What is in Store for Asia During 2016?

Taylor Hill

2015 was a year of reality checks for Asia, realizing no country can grow at double digits forever, commodities dug out of the ground can't be sold at ridiculously high prices, and cheap U.S. money doesn't last forever. Now what will 2016 hold for Asia?

Starting out with China, the great slow down shall continue. Official growth rates will come in around 6.5%, while true growth rates will be much lower than that - with most economic forecasts coming in around 5.8%. A corruption crack down will continue after finding out that local governments had been inflating growth rates in the past. This crack down will pinch area budgets, pushing spending and consumption down even further. It is expected that China will see more monetary easing and fiscal easing, but these stimulus programs are unlikely to boost growth drastically. The key to a successful 2016 for China will be to drive consumption and develop the service sector.
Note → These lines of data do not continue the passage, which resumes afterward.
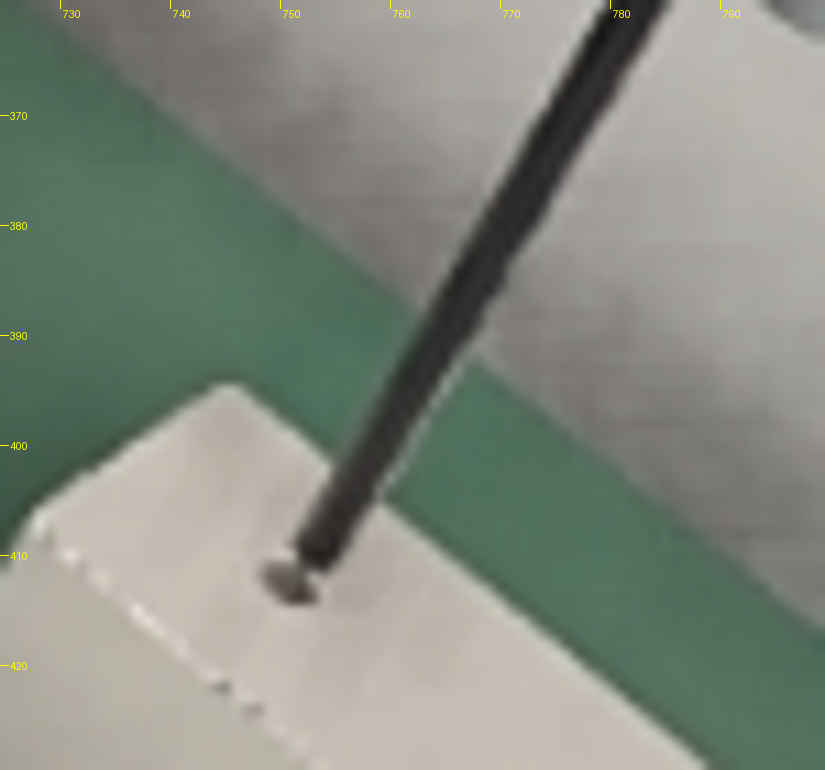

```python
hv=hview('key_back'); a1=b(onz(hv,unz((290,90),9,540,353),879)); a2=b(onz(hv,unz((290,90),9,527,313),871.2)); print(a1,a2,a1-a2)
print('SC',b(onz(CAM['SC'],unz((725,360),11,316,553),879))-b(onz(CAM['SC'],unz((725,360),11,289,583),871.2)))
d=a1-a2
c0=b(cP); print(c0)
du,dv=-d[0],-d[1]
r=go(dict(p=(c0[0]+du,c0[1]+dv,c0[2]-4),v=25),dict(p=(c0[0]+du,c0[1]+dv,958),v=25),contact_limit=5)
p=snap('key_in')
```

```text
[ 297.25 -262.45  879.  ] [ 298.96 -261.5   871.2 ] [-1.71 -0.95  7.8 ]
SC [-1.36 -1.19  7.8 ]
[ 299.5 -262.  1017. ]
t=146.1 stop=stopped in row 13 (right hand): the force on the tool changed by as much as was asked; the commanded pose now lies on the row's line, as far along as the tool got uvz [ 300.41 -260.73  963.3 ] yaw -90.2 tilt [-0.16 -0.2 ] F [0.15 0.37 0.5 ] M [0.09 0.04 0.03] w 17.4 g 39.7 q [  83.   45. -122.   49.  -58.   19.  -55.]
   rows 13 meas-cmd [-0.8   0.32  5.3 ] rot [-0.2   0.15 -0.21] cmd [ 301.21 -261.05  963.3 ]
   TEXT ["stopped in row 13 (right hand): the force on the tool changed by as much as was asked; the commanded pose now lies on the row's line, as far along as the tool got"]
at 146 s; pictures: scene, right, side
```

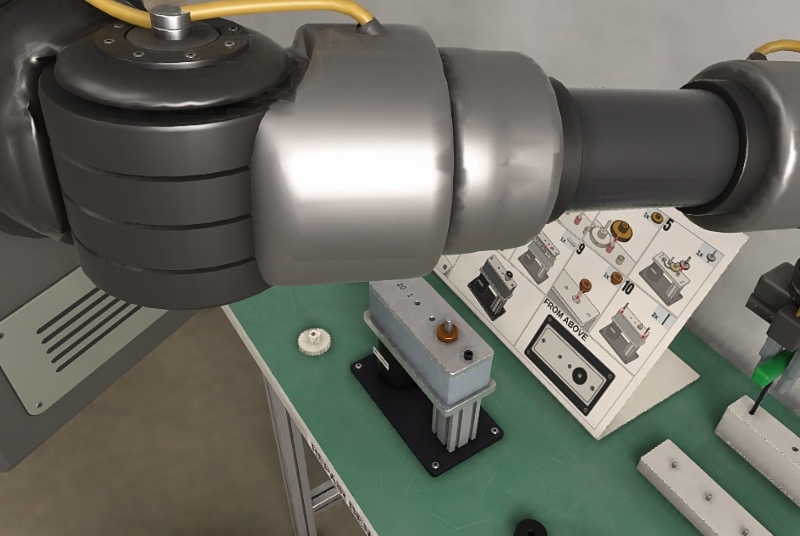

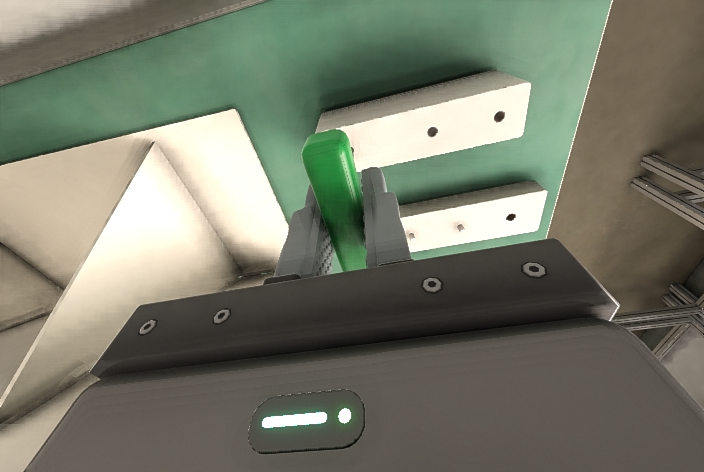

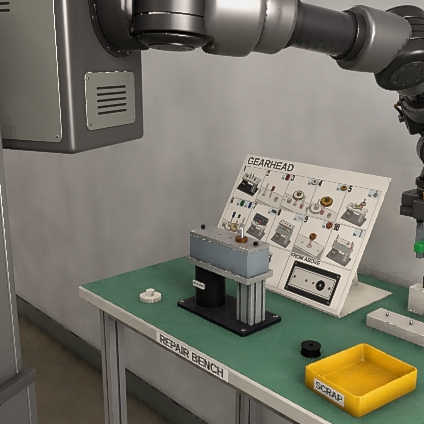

India should prove to be the star performer in 2016, with growth forecasts coming in around 7.5%. India is a net oil importer and taking advantage of the low oil prices will make it easier for the government to transition the gas-guzzling public from spending on expensive fuel subsidies to spending more in 2016 on welfare programs, with hopes that a major consumption boost will drive growth in India. Another tactic of the country to boost consumption is through raising wages for civil servants in India's middle class.

In Japan, growth should be slow but stable in 2016. A weaker yen will make exports more competitive, and as the U.S. Fed continues to raise interest rates, the yen should continue to weaken.  Demand for Japanese goods will rise in the U.S. and in other markets across the globe.

Much is projected to happen in South East Asia. Malaysia and Indonesia are also in jeopardy of continued currency weakness and capital outflows, as the U.S. Fed continues to elevate interest rates. South East Asia could reap some reward from China's slowdown, as more factories will move from China to Cambodia, Vietnam, and Myanmar. The frontier markets are looking at growth between 6% and 7% during 2016, with a youthful and comparatively cheap labor force ready to become the next big factory of the world.

Things are looking a bit bleaker for Australia in 2016, with slow growth projected and jobs being slashed. A 1 billion Australian dollar fund to boost a creative and innovative economy has just recently been established.